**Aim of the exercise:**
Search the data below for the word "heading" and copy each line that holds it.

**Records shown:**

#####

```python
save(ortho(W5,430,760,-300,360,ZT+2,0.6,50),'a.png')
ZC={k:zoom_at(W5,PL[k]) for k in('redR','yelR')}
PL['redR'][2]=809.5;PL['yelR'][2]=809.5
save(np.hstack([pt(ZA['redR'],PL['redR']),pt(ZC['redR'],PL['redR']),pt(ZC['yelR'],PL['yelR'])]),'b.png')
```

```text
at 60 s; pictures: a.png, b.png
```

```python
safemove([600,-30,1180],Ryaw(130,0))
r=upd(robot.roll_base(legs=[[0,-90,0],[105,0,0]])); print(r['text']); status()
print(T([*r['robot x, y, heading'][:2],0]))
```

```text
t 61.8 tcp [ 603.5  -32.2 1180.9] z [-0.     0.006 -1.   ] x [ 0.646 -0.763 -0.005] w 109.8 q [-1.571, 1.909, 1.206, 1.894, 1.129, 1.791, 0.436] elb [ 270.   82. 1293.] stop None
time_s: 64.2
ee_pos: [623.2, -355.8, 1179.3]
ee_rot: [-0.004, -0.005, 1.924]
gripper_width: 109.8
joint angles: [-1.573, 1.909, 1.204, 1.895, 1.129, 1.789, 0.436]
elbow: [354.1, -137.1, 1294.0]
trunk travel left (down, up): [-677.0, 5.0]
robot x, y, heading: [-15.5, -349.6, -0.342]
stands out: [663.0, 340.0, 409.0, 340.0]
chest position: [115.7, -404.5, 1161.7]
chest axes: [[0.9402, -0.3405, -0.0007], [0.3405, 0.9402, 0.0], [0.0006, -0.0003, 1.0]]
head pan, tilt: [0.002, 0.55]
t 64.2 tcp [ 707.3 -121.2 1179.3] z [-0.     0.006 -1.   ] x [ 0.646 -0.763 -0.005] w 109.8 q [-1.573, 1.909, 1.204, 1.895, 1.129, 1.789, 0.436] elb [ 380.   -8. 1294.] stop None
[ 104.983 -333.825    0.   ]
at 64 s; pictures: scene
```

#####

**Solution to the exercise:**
print(T([*r['robot x, y, heading'][:2],0]))
robot x, y, heading: [-15.5, -349.6, -0.342]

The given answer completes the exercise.